Quantum Measurement Strikes a Balance

Physics 15, s13
An experiment demonstrates that, in a quantum measurement, there is a three-way trade-off between different types of information content.
S. Hong et al. [1]

Conventional theory says that making a quantum measurement changes the system irreversibly. But recent experiments indicate that a quantum state disturbed by a measurement can be recovered by a postmeasurement operation. Now, Hyang-Tag Lim, Seung-Woo Lee, and their colleagues at the Korea Institute of Science and Technology in Seoul demonstrate a scheme for testing different types of quantum measurements and determining how the total information is preserved [1]. They report that information about a quantum state is split into three distinct parts, in a quantifiable relationship that depends on the measurement strength.
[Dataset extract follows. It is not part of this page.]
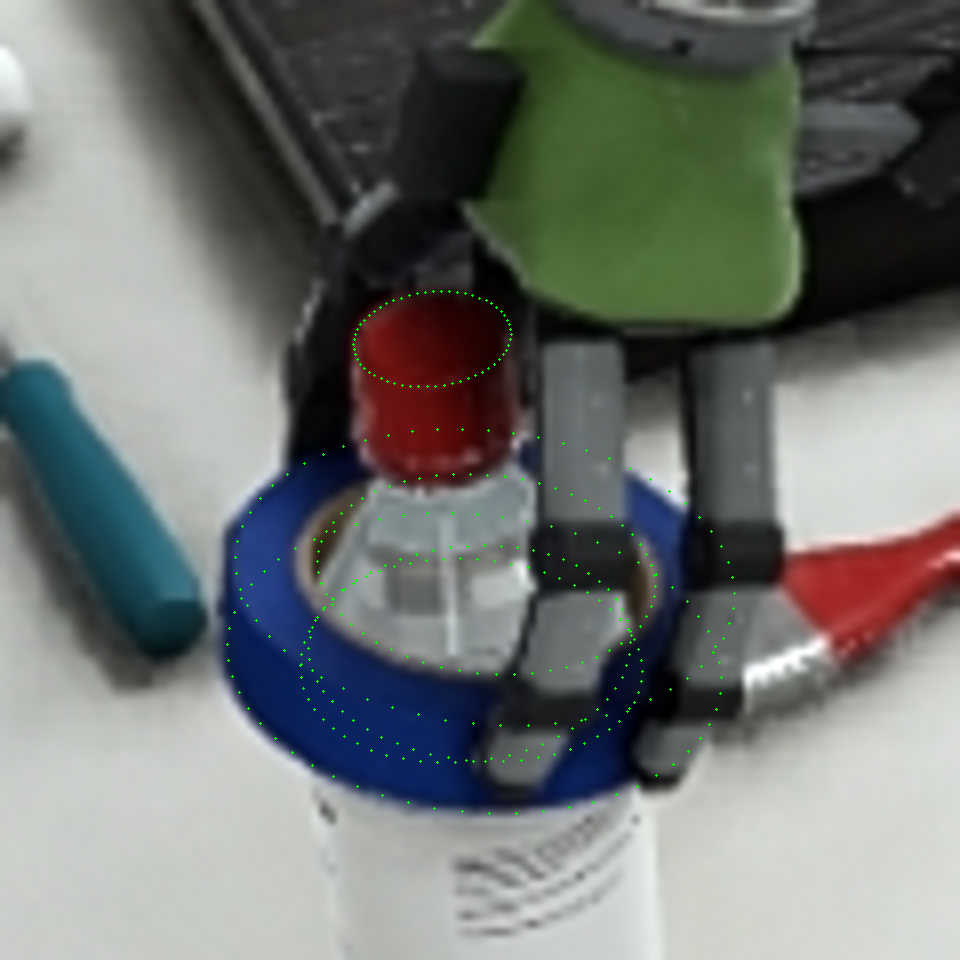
The team’s measurement scheme used a photonic qutrit, which is a three-level quantum system whose states are defined by a single photon’s path modes. Optical components, including angled wave plates and beam splitters, both prepared the photon’s states and implemented measurement operators. During each measurement, the researchers evaluated three types of information content: the amount of information gained by the observer about the qutrit state, the amount of undisturbed information actually transmitted from system to observer during the measurement, and the success probability of restoring the undisturbed state by applying a reverse operator. By varying the strength and types of measurement operators, the researchers observed that the amount of each type of information tended to vary, with one quantity’s increase coming at the expense of another. They conclude that the information-disturbance relationship can be summarized as “the more information is obtained, the more the state is disturbed and the less recoverable it is.”

The experiment adds to our understanding of the information conservation law in quantum mechanics and shows how quantum measurements could be optimized to preserve information. Such optimized measurements could help researchers build reliable quantum information technologies.

Correction (4 February 2022): The text was corrected, as it incorrectly stated that the work tested whether information is conserved rather than how the information is redistributed among different channels.

–Rachel Berkowitz

Rachel Berkowitz is a Corresponding Editor for Physics Magazine based in Vancouver, Canada.


  1. S. Hong et al., “Demonstration of complete information trade-off in quantum measurement,” Phys. Rev. Lett. 128, 050401 (2022).